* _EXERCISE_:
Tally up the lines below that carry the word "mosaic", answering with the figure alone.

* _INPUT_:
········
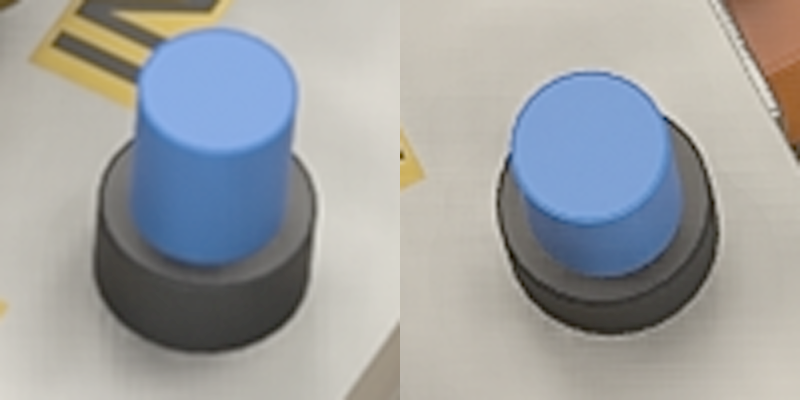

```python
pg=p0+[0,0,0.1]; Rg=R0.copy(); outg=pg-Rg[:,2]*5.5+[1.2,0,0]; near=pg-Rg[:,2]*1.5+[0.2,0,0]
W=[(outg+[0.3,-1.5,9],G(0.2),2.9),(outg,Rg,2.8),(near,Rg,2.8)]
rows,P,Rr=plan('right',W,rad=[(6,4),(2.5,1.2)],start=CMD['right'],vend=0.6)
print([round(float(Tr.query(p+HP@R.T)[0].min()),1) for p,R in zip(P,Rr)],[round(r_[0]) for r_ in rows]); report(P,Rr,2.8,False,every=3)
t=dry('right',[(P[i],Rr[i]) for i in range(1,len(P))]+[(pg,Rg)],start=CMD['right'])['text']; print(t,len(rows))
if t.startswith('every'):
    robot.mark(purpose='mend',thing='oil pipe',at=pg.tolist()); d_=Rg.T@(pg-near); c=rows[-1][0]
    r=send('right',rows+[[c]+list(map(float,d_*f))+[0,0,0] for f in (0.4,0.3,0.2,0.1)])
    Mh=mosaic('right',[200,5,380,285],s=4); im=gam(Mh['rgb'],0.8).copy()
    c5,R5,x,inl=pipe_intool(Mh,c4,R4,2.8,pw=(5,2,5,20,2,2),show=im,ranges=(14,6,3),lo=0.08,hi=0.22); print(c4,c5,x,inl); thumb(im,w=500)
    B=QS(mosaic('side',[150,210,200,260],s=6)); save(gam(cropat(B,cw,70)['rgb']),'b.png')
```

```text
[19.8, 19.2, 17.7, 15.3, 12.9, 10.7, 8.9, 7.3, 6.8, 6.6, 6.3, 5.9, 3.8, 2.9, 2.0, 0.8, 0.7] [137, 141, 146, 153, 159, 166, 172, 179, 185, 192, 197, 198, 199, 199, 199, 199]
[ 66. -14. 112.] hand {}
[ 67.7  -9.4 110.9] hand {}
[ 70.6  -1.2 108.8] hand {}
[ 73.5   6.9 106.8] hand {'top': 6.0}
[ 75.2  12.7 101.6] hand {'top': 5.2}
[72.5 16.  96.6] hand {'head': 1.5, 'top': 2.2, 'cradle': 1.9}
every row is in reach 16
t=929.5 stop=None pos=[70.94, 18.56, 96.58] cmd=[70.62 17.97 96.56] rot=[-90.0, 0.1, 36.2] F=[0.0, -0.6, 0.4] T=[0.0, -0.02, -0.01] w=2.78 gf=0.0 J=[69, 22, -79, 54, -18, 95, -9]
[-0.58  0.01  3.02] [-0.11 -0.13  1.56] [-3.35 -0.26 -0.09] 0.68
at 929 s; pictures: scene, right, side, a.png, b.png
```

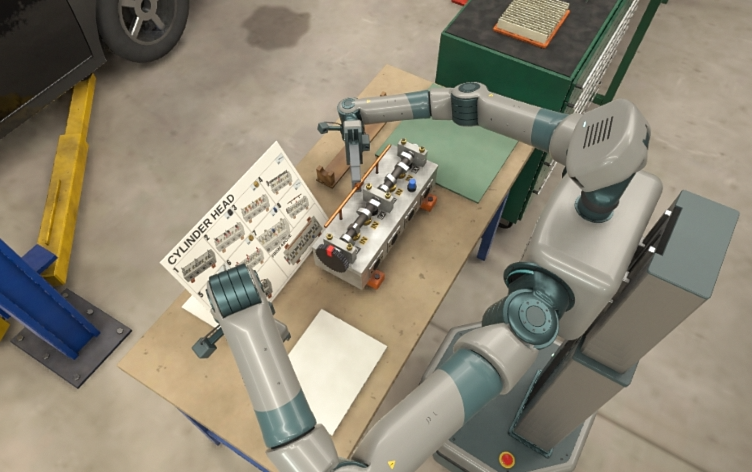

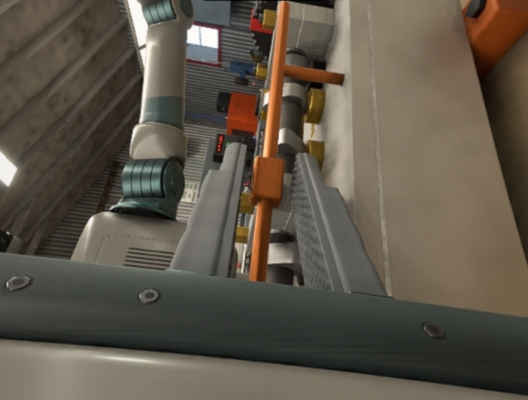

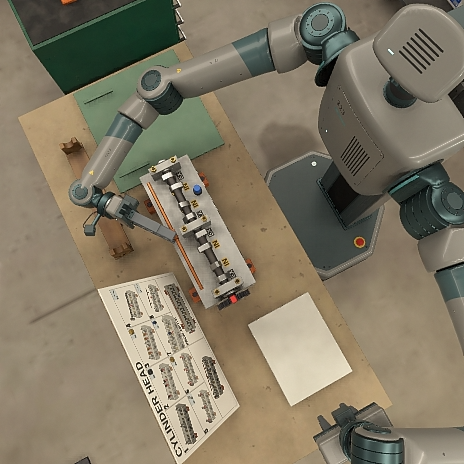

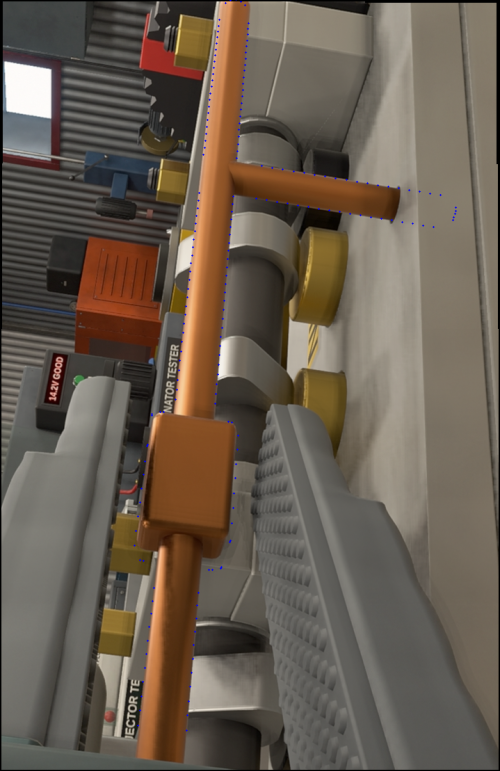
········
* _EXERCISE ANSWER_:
2